A (nova) regra de colocação pronominal no português brasileiro

Autora: Taisa Luiz Soares

Tudo no universo, na natureza e na sociedade passa por mudanças, reinvenções e/ou evolução. Com a língua não é diferente. A língua está constantemente sofrendo alterações, porque toda língua muda com o tempo. A língua que usamos hoje não é a mesma de ontem e nem será a mesma de amanhã. Se acessarmos usos mais antigos da língua, tanto em gêneros escritos quanto em orais, comprovamos essa afirmação.

Essas alterações se devem aos falantes da língua, já que não é a língua que muda por si só. São seus usuários que promovem as mudanças e inovações linguísticas. Cabe ressaltar que essas alterações iniciam a partir dos falantes mais jovens e da classe média-baixa da população. Quando tais mudanças atingem as camadas mais altas da sociedade seu uso é aceito e não mais é estigmatizado; e quando as inovações linguísticas se fazem presentes nos gêneros textuais escritos, com maior grau de monitoração, podemos dizer que se completou, definitivamente, a mudança linguística.

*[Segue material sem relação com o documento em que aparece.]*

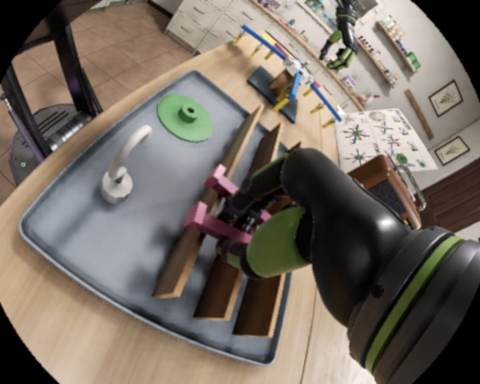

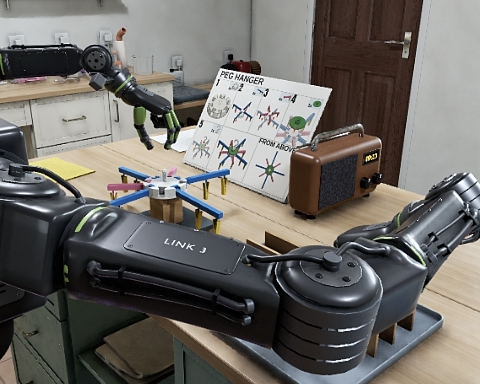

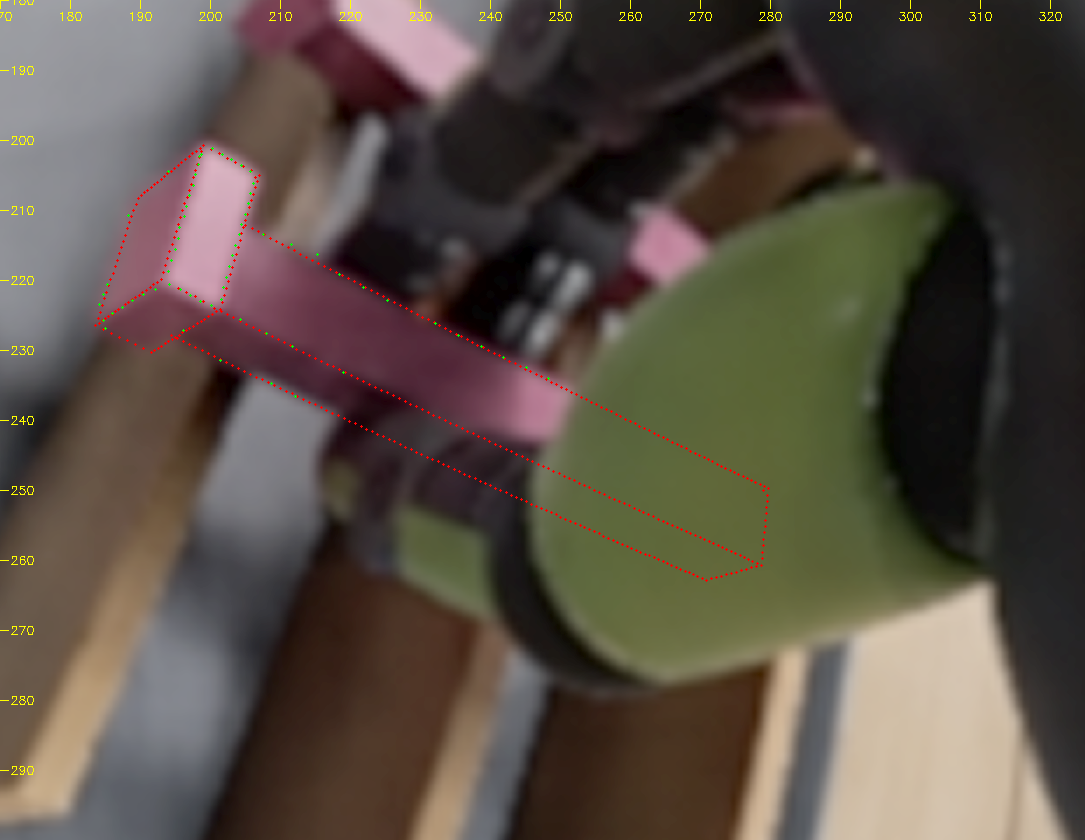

De acordo com o linguista Marcos Bagno, não existe erro na língua; existe, sim, variação e mudança linguísticas. Para o estudioso, aquilo que “soa errado aos ouvidos” é uma variação pela qual a língua está passando e, com o passar do tempo, pode vir a consolidar-se em uma mudança linguística. Importante frisar: a mudança linguística parte de uma variação. Para se efetivar, ela depende que ocorra uma concorrência entre formas inovadoras e conservadoras. Quando a variante inovadora sucumbe à conservadora, a mudança se efetivou. Mas atenção: nem toda variação existente na língua se consolidará em uma mudança linguística.

Um bom exemplo para refletirmos sobre variação e mudança na língua portuguesa brasileira é a colocação pronominal usada pelos falantes do português brasileiro, tanto na língua oral quanto na escrita. Faço uso da expressão “português brasileiro” porque a língua portuguesa, usada em Portugal, possui características diferentes da nossa, na qual até mesmo a colocação dos pronomes átonos se dá de maneira distinta.

Conforme os manuais de gramática normativa, a colocação pronominal ocorre de três formas: em próclise, quando o pronome átono antecede o verbo (Nada lhe agradava ali.); em mesóclise, com o pronome no meio do verbo (Realizar-se-á, em maio, uma reunião de prefeitos.); e em ênclise, na qual o pronome virá após o verbo (Vendo-a entrar, José partiu.). Para cada uso, seja em próclise, mesóclise e/ou ênclise, existem regras que apontam qual a colocação que deve ser feita para cada situação. Há defensores, ferrenhos, que insistem no uso da colocação pronominal de acordo com esses manuais, estigmatizando aqueles que não seguem esse padrão.

No entanto, no uso culto da língua portuguesa brasileira, as regras da gramática normativa, em relação à colocação pronominal, não são seguidas há algum tempo; seus falantes estão efetivando alterações. Cada vez mais constatamos o uso da próclise como sendo a única regra de colocação pronominal no português do Brasil. Basta observarmos os diversos gêneros que circulam em nossa sociedade, sejam orais ou escritos, que comprovamos essa mudança. A predominância da próclise também se confirma ao constatarmos que a mesóclise já não é utilizada na língua culta portuguesa brasileira (presente apenas em alguns gêneros, como o literário). Outra comprovação do uso da próclise ser a atual regra do português brasileiro, referente à colocação pronominal, é o fato da ênclise também estar perdendo seu espaço. Até mesmo nos gêneros em que o grau de monitoração é mais elevado a próclise está presente. E isso, a não ser pelos defensores da gramática normativa, não é visto como um problema linguístico; às vezes nem mesmo é percebido. Em alguns casos, ao fazer uso da mesóclise ou enfatizar a ênclise, o gênero é tido como pesado e, até mesmo, distancia-se do público ao qual está direcionado.

Hoje, o emprego da próclise ao invés da mesóclise e/ou ênclise é uma variação linguística do português brasileiro, pois as outras duas formas ainda estão presentes, mesmo que de forma minoritária. Podemos dizer que os modos de empregar a colocação pronominal, no português brasileiro, estão em concorrência, e que a próclise está prevalecendo no uso culto da língua, porém ainda não sucumbiu às demais. Quem sabe, daqui a algum tempo, a mesóclise e a ênclise desaparecerão completamente da língua portuguesa brasileira, já que para isso cabe aos falantes essa mudança. Caso nenhum usuário da língua utilize essas formas, elas acabam e, assim, essa variação atual se consolida em uma mudança linguística, em que o uso exclusivo da próclise será aceito em todos os gêneros, desde os menos monitorados aos mais monitorados.